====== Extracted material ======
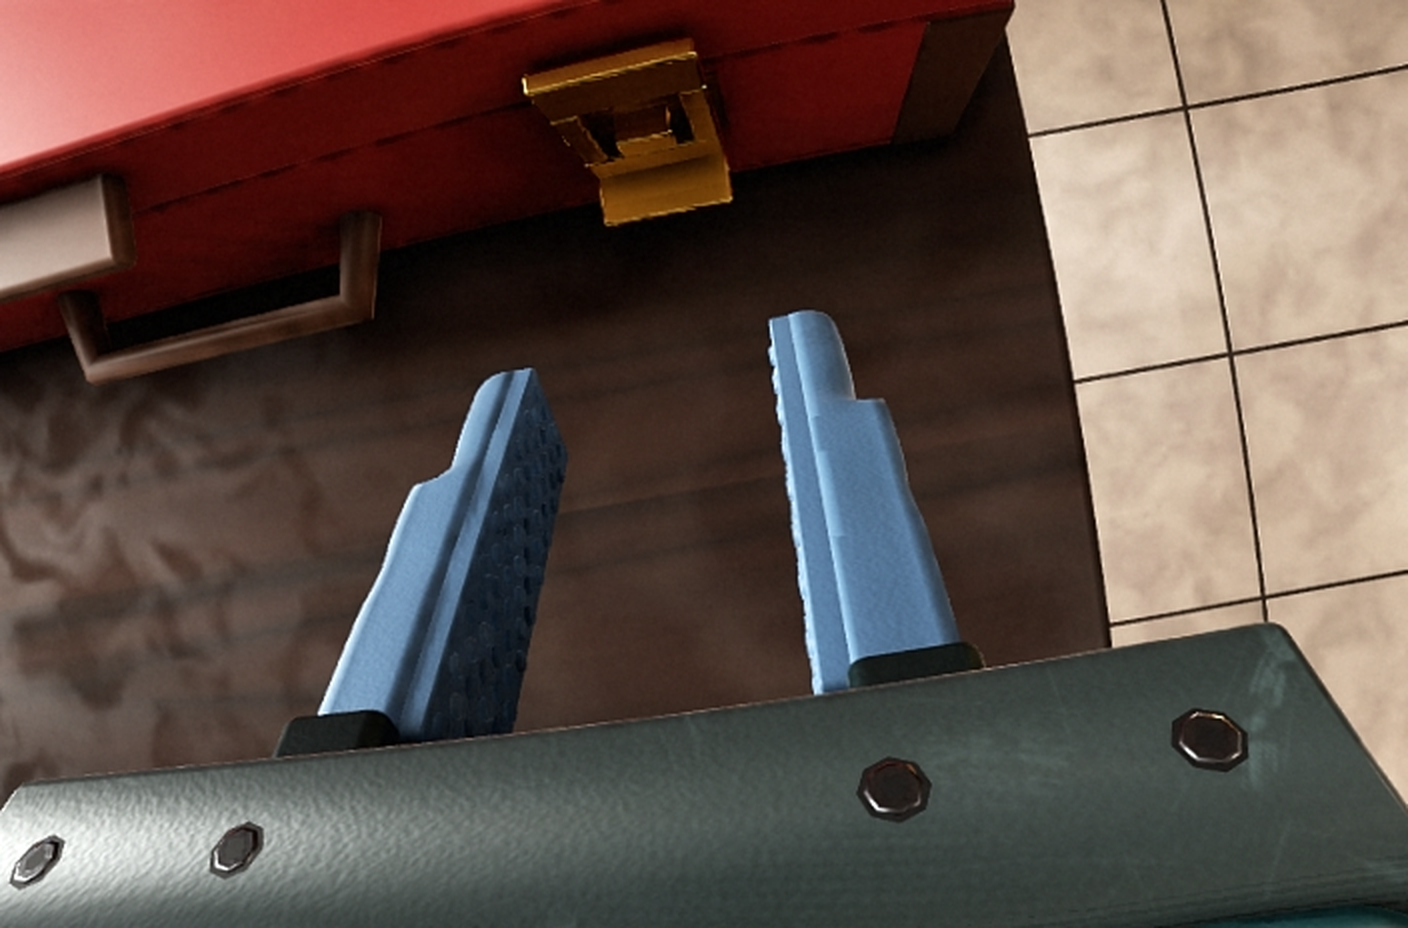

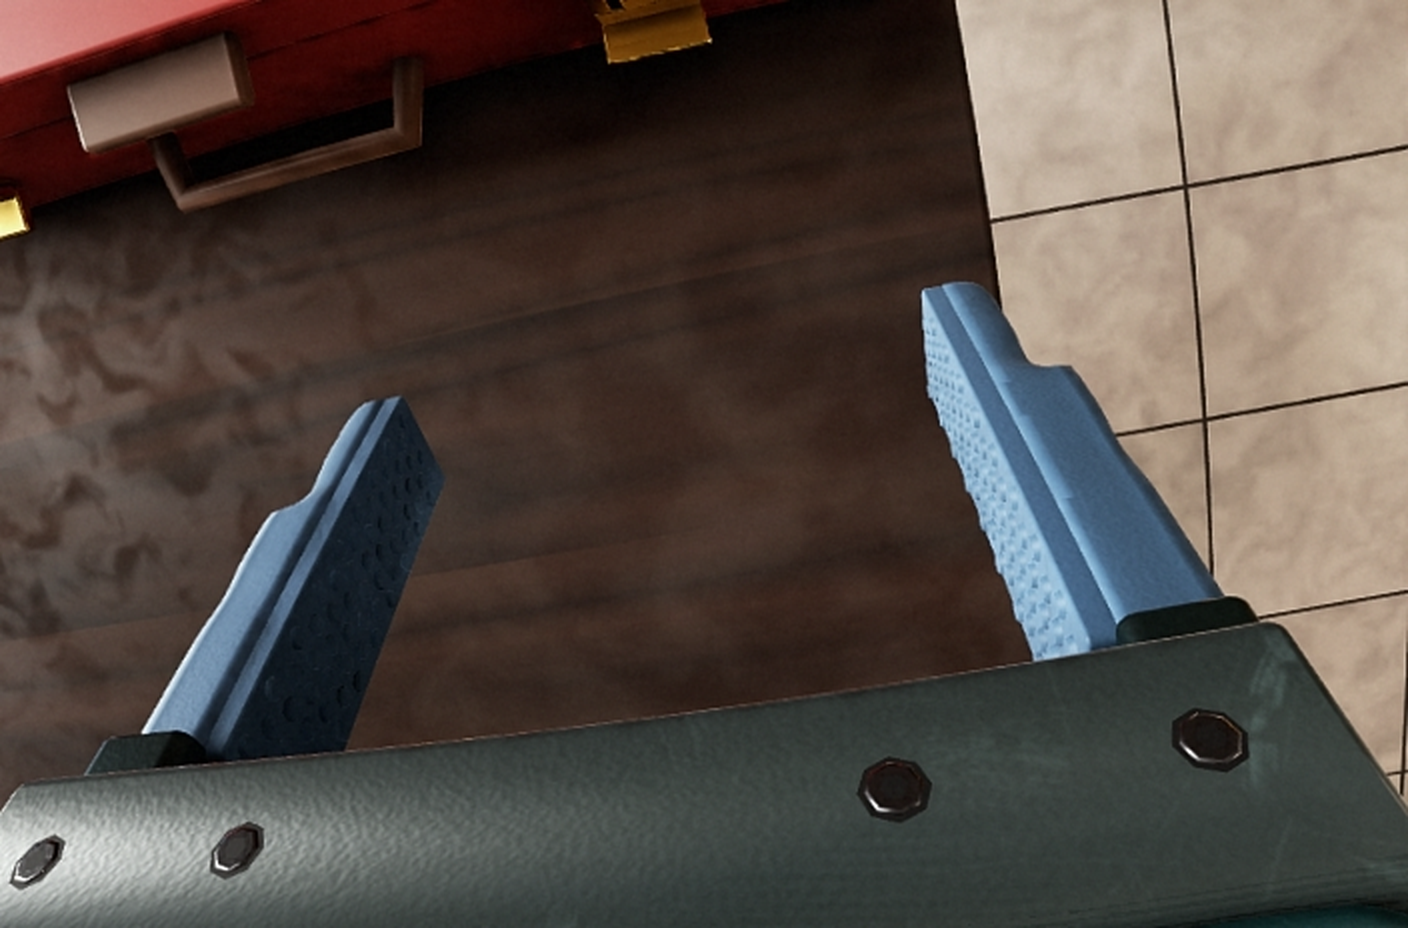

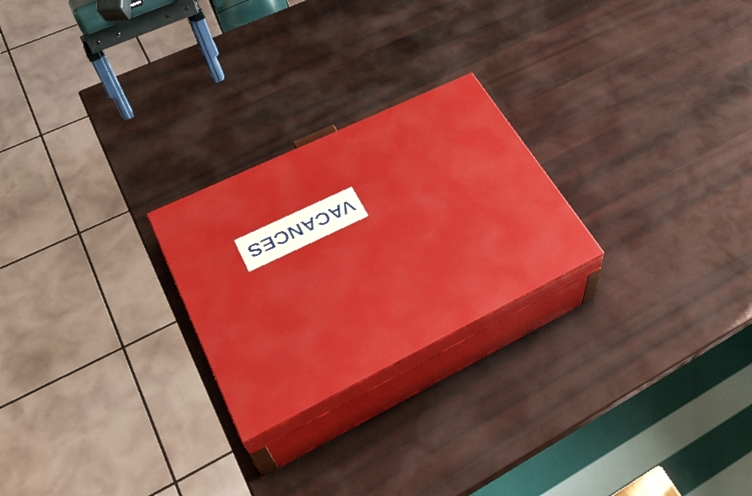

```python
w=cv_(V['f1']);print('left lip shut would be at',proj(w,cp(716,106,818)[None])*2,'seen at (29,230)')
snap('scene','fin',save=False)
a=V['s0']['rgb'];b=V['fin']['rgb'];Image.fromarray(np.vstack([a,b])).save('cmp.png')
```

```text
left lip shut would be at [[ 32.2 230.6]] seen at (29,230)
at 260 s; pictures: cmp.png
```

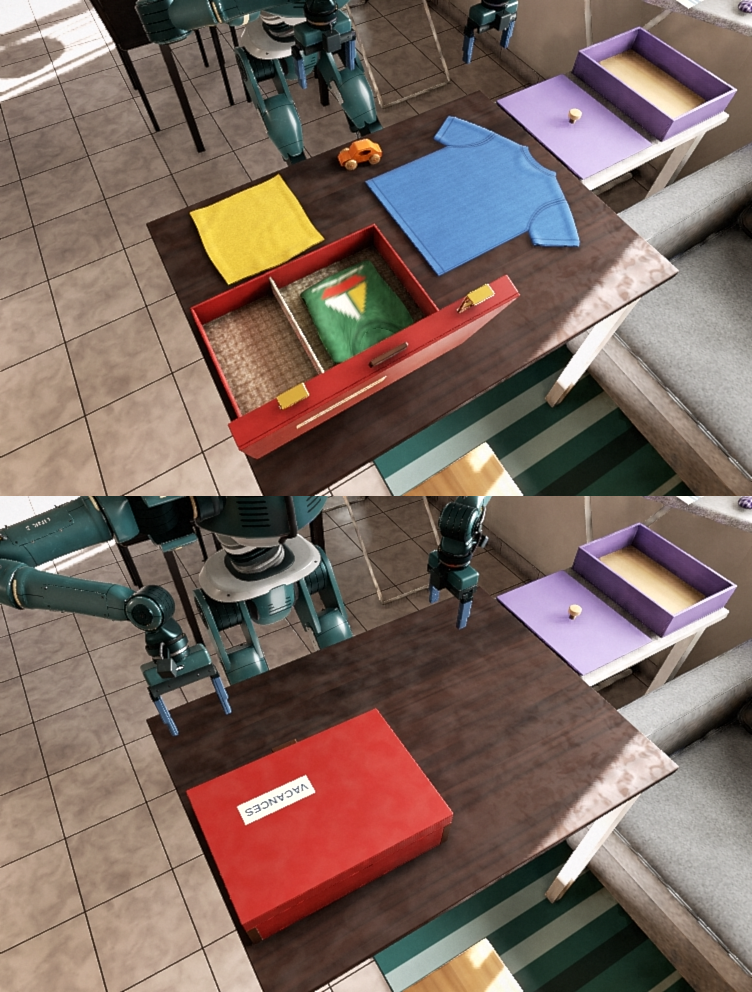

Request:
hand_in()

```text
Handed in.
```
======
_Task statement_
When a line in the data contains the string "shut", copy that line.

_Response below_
w=cv_(V['f1']);print('left lip shut would be at',proj(w,cp(716,106,818)[None])*2,'seen at (29,230)')
left lip shut would be at [[ 32.2 230.6]] seen at (29,230)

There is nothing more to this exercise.